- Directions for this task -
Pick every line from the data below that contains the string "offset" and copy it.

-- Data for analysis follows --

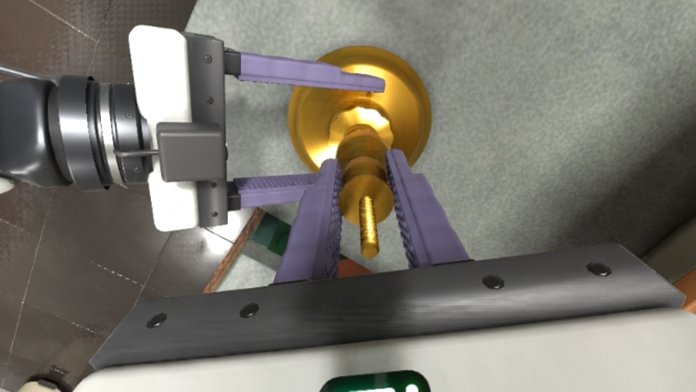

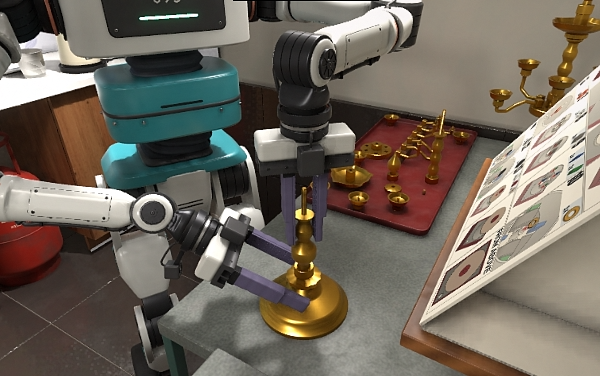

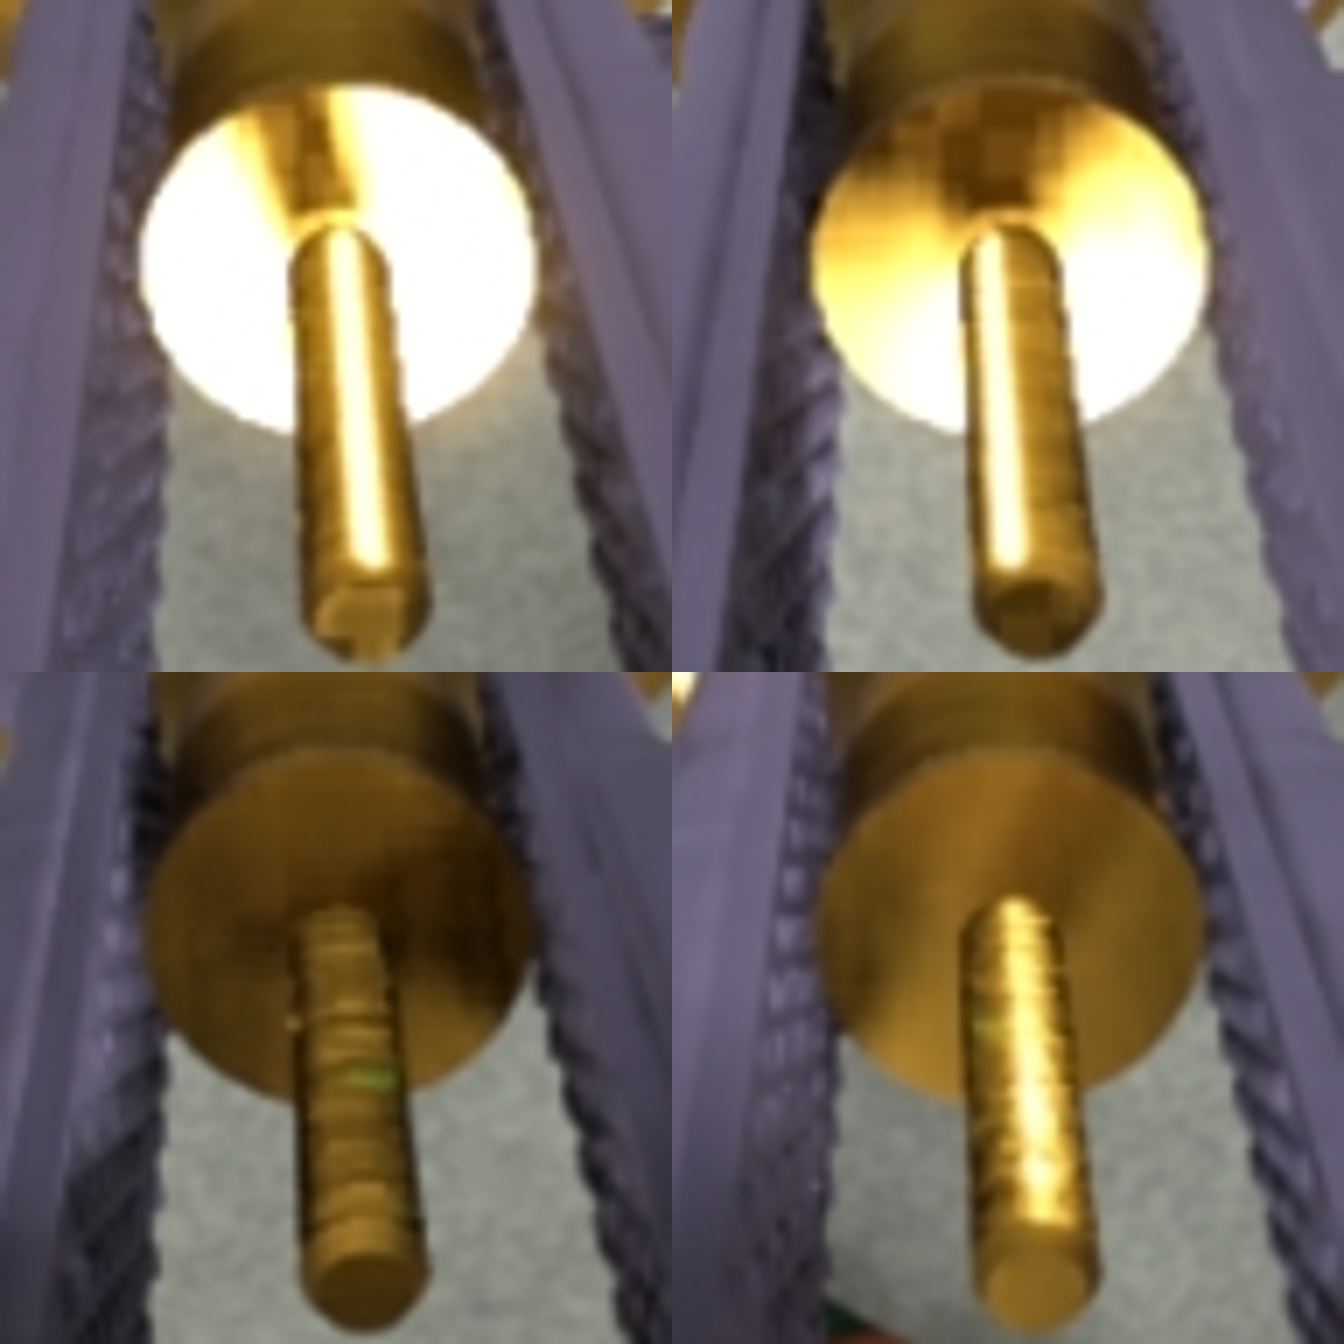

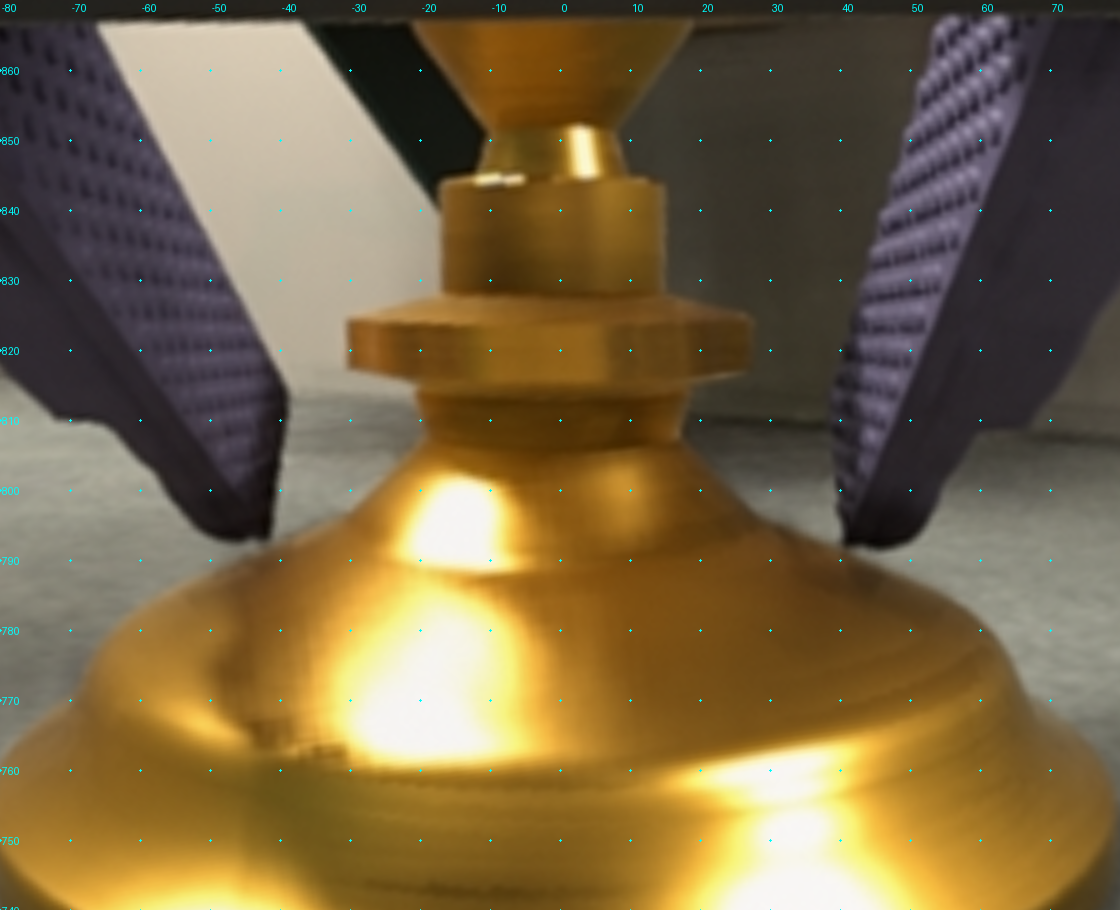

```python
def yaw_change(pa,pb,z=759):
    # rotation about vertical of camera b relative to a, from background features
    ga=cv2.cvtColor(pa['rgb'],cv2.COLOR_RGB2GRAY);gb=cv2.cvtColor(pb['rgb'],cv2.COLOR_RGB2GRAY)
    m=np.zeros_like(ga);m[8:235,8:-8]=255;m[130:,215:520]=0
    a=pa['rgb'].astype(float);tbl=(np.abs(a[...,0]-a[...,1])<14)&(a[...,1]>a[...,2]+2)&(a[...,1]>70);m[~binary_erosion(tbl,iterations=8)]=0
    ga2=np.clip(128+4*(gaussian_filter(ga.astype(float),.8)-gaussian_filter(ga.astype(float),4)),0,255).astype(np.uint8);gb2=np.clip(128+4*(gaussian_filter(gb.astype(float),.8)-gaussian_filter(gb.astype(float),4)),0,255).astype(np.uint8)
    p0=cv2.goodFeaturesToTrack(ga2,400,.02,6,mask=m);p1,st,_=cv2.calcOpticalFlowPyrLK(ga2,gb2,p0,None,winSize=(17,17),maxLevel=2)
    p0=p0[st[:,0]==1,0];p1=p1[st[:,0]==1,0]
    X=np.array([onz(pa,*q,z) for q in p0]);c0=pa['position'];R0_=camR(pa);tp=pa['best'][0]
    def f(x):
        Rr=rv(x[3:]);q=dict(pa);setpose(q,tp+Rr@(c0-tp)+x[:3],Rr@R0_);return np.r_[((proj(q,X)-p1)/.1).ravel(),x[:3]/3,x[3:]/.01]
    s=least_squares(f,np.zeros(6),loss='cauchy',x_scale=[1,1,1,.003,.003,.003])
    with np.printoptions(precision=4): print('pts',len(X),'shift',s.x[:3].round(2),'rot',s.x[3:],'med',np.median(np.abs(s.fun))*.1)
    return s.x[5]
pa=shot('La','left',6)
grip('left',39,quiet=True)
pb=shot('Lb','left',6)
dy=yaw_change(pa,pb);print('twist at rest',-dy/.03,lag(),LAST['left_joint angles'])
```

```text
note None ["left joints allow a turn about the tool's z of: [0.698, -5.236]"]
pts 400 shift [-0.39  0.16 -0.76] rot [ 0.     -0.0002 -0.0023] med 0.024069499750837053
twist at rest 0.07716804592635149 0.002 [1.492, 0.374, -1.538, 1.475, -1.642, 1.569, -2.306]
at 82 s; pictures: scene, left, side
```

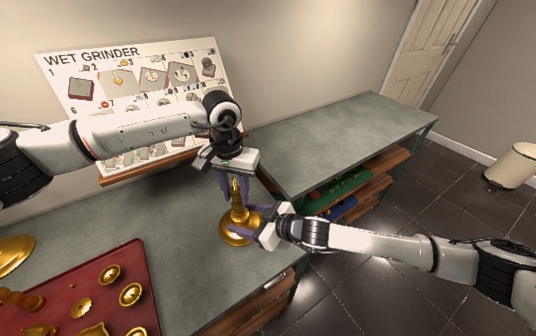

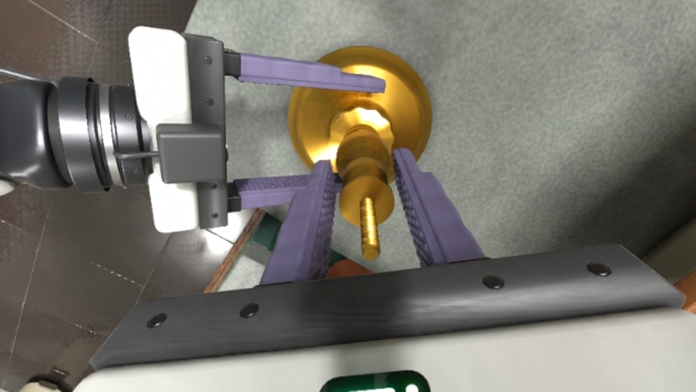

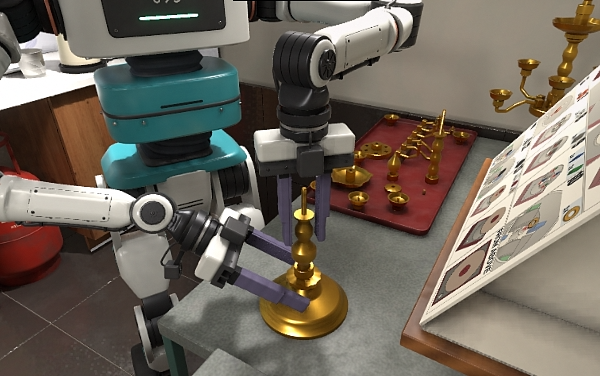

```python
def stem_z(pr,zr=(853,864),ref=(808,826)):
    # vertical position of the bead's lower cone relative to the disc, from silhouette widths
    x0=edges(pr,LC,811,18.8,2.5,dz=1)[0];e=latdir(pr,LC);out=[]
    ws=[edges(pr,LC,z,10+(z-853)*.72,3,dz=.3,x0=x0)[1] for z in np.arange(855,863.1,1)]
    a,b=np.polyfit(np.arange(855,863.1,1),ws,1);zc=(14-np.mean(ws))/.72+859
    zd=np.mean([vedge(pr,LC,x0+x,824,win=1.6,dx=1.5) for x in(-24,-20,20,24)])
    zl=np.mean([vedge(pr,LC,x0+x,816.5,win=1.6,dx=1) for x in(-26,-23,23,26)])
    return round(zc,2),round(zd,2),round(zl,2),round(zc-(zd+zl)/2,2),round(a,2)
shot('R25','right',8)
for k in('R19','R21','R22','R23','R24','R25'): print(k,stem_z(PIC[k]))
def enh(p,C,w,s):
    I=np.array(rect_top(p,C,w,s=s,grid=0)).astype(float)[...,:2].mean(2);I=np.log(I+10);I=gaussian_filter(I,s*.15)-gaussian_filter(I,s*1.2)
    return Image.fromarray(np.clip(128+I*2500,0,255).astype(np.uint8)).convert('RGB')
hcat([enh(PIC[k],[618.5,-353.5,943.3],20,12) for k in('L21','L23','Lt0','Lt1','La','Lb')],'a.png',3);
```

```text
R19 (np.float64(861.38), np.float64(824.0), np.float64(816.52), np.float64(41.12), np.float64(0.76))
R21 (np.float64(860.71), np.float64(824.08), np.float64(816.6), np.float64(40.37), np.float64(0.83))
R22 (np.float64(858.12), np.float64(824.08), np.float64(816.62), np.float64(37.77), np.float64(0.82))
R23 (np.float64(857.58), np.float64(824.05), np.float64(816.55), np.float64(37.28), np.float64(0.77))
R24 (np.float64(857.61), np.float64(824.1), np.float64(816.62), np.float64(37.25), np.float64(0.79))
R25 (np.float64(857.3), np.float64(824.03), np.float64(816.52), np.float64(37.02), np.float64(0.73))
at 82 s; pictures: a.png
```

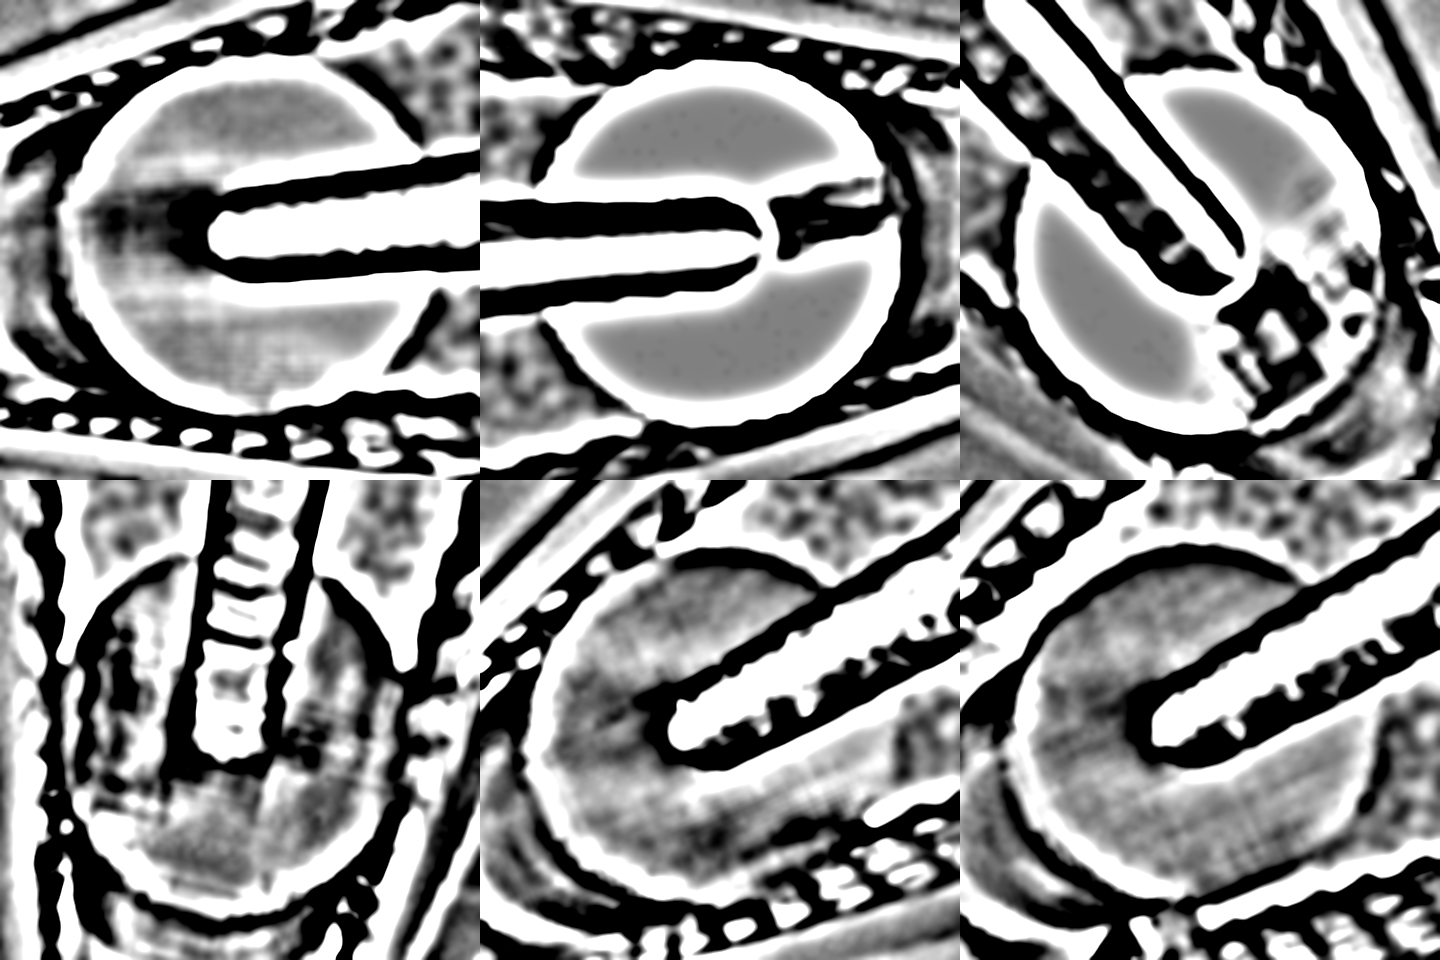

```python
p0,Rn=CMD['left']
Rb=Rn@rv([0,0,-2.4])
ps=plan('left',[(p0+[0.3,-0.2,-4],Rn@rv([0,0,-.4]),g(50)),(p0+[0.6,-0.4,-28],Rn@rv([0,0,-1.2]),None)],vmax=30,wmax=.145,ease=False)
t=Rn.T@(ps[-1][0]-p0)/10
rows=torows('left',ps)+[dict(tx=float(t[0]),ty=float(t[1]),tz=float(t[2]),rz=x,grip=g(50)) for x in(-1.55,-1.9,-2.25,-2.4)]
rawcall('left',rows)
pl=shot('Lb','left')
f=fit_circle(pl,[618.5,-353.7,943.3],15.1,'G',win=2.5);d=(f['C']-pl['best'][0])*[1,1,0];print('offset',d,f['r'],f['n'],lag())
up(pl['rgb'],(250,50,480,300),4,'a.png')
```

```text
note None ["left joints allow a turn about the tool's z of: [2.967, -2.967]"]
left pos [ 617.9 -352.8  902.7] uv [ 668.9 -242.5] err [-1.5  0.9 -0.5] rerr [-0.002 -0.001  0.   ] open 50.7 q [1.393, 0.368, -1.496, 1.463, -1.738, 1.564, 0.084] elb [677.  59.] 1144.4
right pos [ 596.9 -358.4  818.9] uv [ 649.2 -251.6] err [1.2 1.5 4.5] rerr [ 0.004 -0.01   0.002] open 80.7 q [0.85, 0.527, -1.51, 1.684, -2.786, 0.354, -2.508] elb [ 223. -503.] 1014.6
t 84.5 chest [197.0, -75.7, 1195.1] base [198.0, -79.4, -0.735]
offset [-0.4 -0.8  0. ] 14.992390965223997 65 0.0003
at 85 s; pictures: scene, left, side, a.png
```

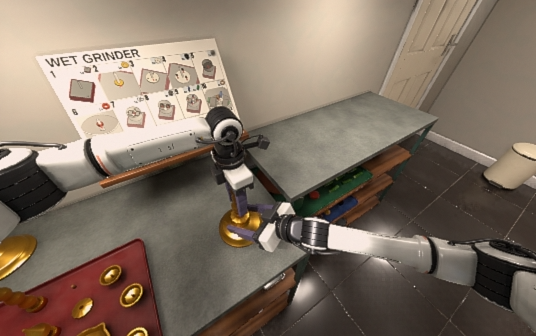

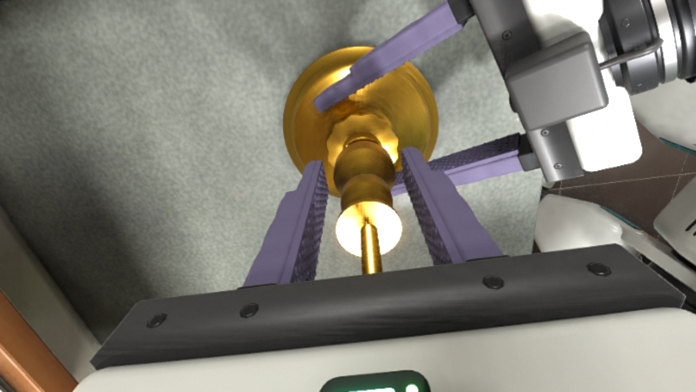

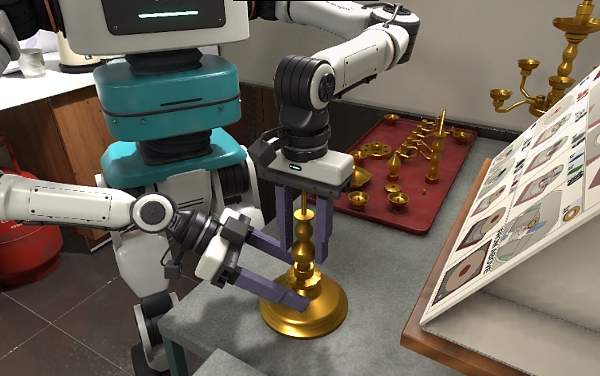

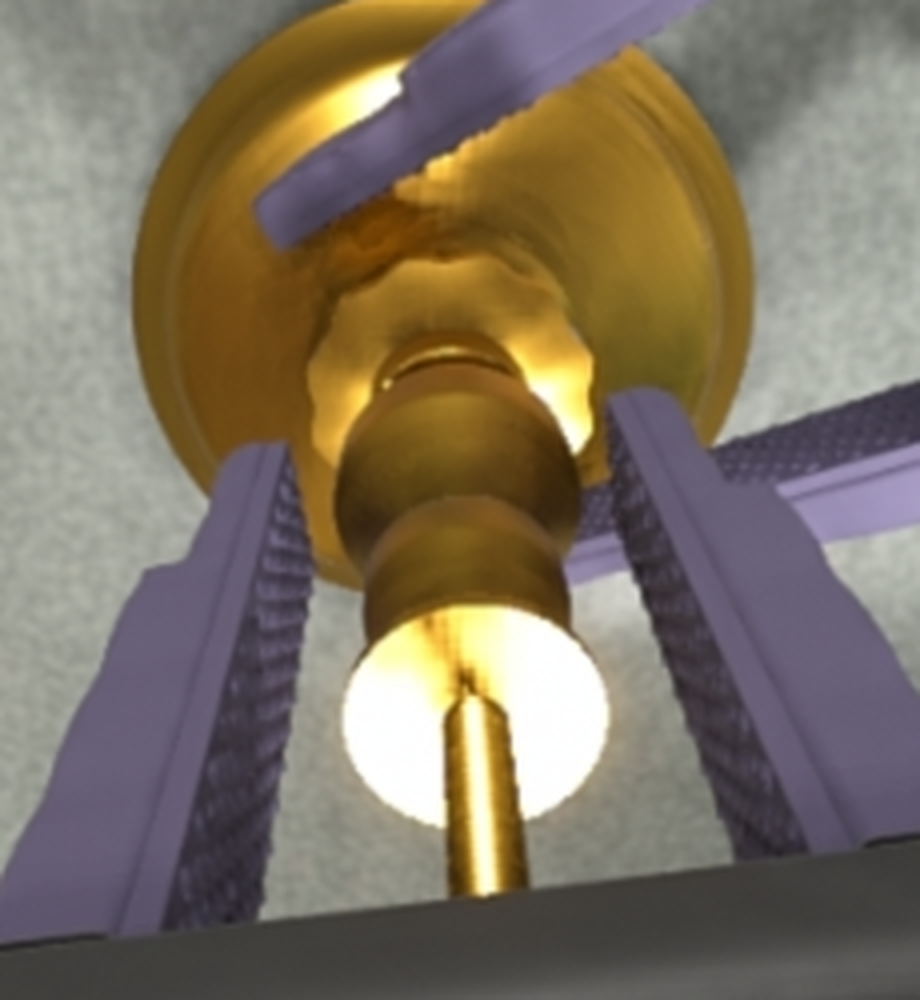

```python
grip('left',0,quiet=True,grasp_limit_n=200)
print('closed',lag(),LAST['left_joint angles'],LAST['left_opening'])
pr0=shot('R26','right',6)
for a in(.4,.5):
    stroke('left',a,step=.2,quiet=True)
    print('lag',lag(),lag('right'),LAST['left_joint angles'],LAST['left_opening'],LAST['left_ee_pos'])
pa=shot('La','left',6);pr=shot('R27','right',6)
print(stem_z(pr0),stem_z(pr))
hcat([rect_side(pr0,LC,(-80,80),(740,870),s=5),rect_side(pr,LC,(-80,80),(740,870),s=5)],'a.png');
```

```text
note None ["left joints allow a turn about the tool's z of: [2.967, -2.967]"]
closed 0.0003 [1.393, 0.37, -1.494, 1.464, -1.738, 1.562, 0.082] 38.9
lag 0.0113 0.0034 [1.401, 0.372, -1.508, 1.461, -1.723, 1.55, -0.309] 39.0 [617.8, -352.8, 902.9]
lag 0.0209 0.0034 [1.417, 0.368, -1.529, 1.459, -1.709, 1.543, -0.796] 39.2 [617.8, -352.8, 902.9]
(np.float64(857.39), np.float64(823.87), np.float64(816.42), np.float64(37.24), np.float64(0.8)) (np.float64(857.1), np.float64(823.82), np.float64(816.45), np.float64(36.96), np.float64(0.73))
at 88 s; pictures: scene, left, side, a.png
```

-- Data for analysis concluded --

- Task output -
f=fit_circle(pl,[618.5,-353.7,943.3],15.1,'G',win=2.5);d=(f['C']-pl['best'][0])*[1,1,0];print('offset',d,f['r'],f['n'],lag())
offset [-0.4 -0.8  0. ] 14.992390965223997 65 0.0003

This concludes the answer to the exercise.